Different coordination modes of trans ‐2‐{[(2‐methoxyphenyl)imino]methyl}phenoxide in rare‐earth complexes: influence of the metal cation radius and the number of ligands on steric congestion and ligand coordination modes

A simple and effective synthetic route to homo‐ and heteroleptic rare‐earth (Ln = Y, La and Nd) complexes with a tridentate Schiff base anion has been demonstrated using exchange reactions of rare‐earth chlorides with in‐situ ‐generated sodium ( E )‐2‐{[(2‐methoxyphenyl)imino]methyl}phenoxide in different molar ratios in absolute methanol. Five crystal structures have been determined and studied, namely tris(2‐{[(2‐methoxyphenyl)imino]methyl}phenolato‐κ 3 O 1 , N , O 2 )lanthanum, [La(C 14 H 12 NO 2 ) 3 ], ( 1 ), tris(2‐{[(2‐methoxyphenyl)imino]methyl}phenolato‐κ 3 O 1 , N , O 2 )neodymium tetrahydrofuran disolvate, [La(C 14 H 12 NO 2 ) 3 ]·2C 4 H 8 O, ( 2 )·2THF, tris(2‐{[(2‐methoxyphenyl)imino]methyl}phenolato)‐κ 3 O 1 , N , O 2 ;κ 3 O 1 , N , O 2 ;κ 2 N , O 1 ‐yttrium, [Y(C 14 H 12 NO 2 ) 3 ], ( 3 ), dichlorido‐1κ Cl ,2κ Cl ‐μ‐methanolato‐1:2κ 2 O : O ‐methanol‐2κ O ‐(μ‐2‐{[(2‐methoxyphenyl)imino]methyl}phenolato‐1κ 3 O 1 , N , O 2 :2κ O 1 )bis(2‐{[(2‐methoxyphenyl)imino]methyl}phenolato)‐1κ 3 O 1 , N , O 2 ;2κ 3 O 1 , N , O 2 ‐diyttrium–tetrahydrofuran–methanol (1/1/1), [Y 2 (C 14 H 12 NO 2 ) 3 (CH 3 O)Cl 2 (CH 4 O)]·CH 4 O·C 4 H 8 O, ( 4 )·MeOH·THF, and bis(μ‐2‐{[(2‐methoxyphenyl)imino]methyl}phenolato‐1κ 3 O 1 , N , O 2 :2κ O 1 )bis(2‐{[(2‐methoxyphenyl)imino]methyl}phenolato‐2κ 3 O 1 , N , O 2 )sodiumyttrium chloroform disolvate, [NaY(C 14 H 12 NO 2 ) 4 ]·2CHCl 3 , ( 5 )·2CHCl 3 . Structural peculiarities of homoleptic tris(iminophenoxide)s ( 1 )–( 3 ), binuclear tris(iminophenoxide) ( 4 ) and homoleptic ate tetrakis(iminophenoxide) ( 5 ) are discussed.
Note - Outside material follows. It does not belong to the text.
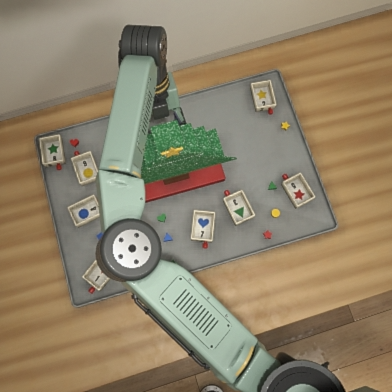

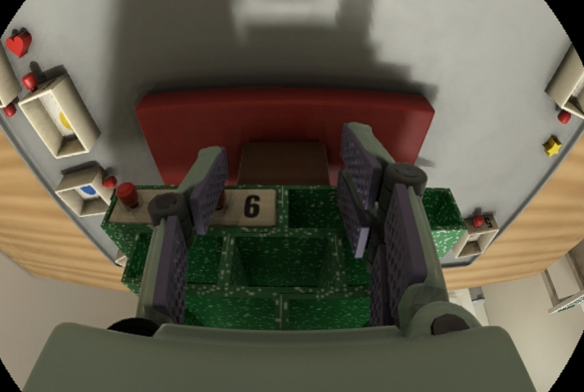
The nonflat Schiff base ligand displays μ 2 ‐κ 3 O 1 , N , O 2 :κ O 1 bridging, and κ 3 O 1 , N , O 2 and κ 2 N , O 1 terminal coordination modes, depending on steric congestion, which in turn depends on the ionic radii of the rare‐earth metals and the number of coordinated ligands. It has been demonstrated that interligand dihedral angles of the phenoxide ligand are convenient for comparing steric hindrance in complexes. ( 4 )·MeOH has a flat Y 2 O 2 rhomboid core and exhibits both inter‐ and intramolecular MeO—H…Cl hydrogen bonding. Catalytic systems based on complexes ( 1 )–( 3 ) and ( 5 ) have demonstrated medium catalytic performance in acrylonitrile polymerization, providing polyacrylonitrile samples with narrow polydispersity.